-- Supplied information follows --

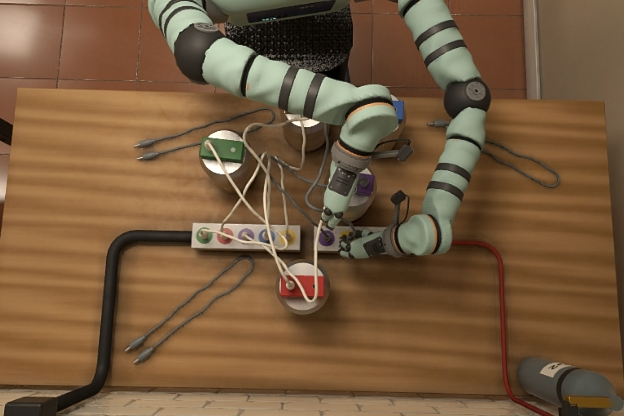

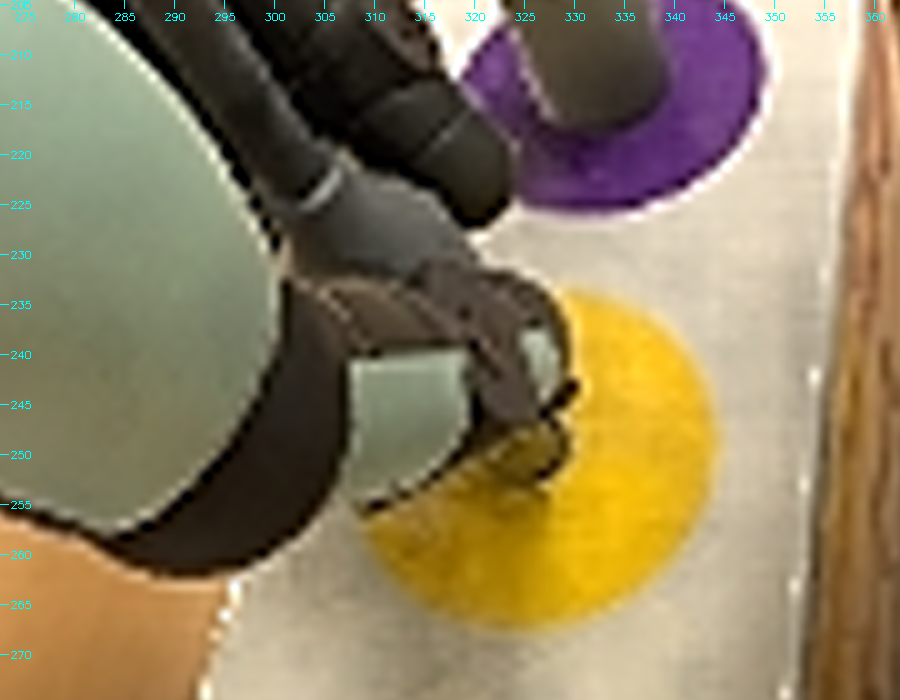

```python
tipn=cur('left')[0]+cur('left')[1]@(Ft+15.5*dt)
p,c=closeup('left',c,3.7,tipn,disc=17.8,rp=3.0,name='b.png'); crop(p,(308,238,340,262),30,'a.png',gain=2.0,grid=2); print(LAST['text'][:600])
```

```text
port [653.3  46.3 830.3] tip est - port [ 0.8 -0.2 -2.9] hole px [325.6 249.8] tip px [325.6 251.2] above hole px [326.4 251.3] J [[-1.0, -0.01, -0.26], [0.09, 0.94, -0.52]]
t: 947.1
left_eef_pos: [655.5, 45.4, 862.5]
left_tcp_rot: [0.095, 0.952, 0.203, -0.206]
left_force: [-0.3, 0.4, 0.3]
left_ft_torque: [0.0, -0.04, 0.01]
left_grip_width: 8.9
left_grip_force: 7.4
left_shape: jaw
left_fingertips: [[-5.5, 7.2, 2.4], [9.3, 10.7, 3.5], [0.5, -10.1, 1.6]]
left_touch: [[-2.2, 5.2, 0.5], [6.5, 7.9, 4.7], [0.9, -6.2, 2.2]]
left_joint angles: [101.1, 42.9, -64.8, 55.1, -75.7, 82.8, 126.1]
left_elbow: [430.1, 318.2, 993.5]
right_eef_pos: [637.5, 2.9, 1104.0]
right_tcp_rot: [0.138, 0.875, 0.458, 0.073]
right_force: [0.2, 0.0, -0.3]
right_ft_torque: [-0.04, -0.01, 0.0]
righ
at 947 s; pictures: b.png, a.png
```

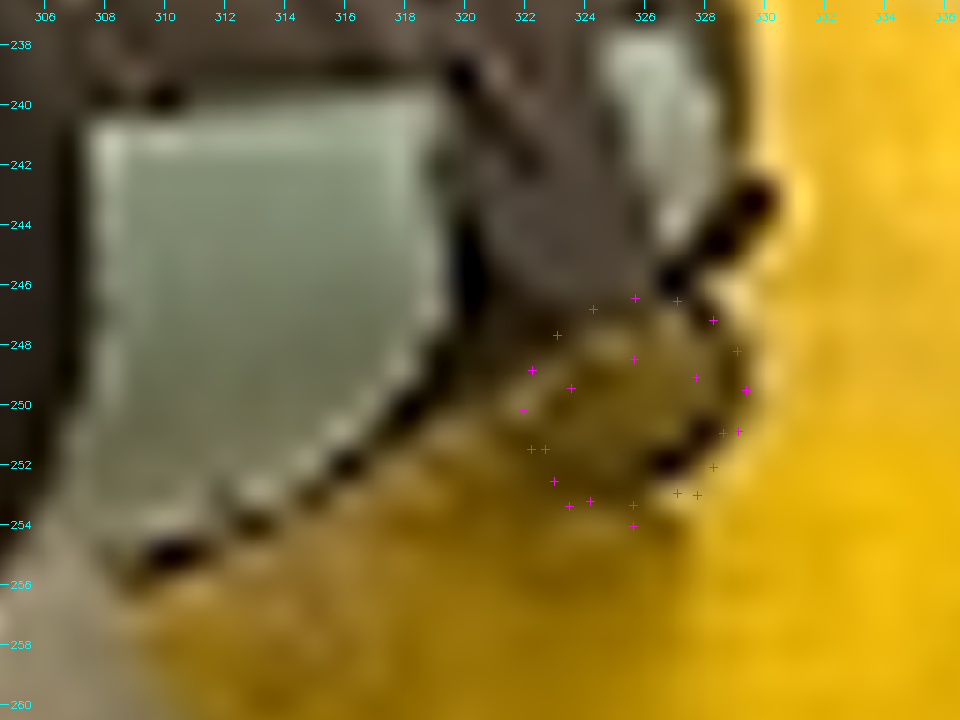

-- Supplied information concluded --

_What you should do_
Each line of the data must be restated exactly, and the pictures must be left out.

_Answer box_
```python
tipn=cur('left')[0]+cur('left')[1]@(Ft+15.5*dt)
p,c=closeup('left',c,3.7,tipn,disc=17.8,rp=3.0,name='b.png'); crop(p,(308,238,340,262),30,'a.png',gain=2.0,grid=2); print(LAST['text'][:600])
```

```text
port [653.3  46.3 830.3] tip est - port [ 0.8 -0.2 -2.9] hole px [325.6 249.8] tip px [325.6 251.2] above hole px [326.4 251.3] J [[-1.0, -0.01, -0.26], [0.09, 0.94, -0.52]]
t: 947.1
left_eef_pos: [655.5, 45.4, 862.5]
left_tcp_rot: [0.095, 0.952, 0.203, -0.206]
left_force: [-0.3, 0.4, 0.3]
left_ft_torque: [0.0, -0.04, 0.01]
left_grip_width: 8.9
left_grip_force: 7.4
left_shape: jaw
left_fingertips: [[-5.5, 7.2, 2.4], [9.3, 10.7, 3.5], [0.5, -10.1, 1.6]]
left_touch: [[-2.2, 5.2, 0.5], [6.5, 7.9, 4.7], [0.9, -6.2, 2.2]]
left_joint angles: [101.1, 42.9, -64.8, 55.1, -75.7, 82.8, 126.1]
left_elbow: [430.1, 318.2, 993.5]
right_eef_pos: [637.5, 2.9, 1104.0]
right_tcp_rot: [0.138, 0.875, 0.458, 0.073]
right_force: [0.2, 0.0, -0.3]
right_ft_torque: [-0.04, -0.01, 0.0]
righ
at 947 s; pictures: b.png, a.png
```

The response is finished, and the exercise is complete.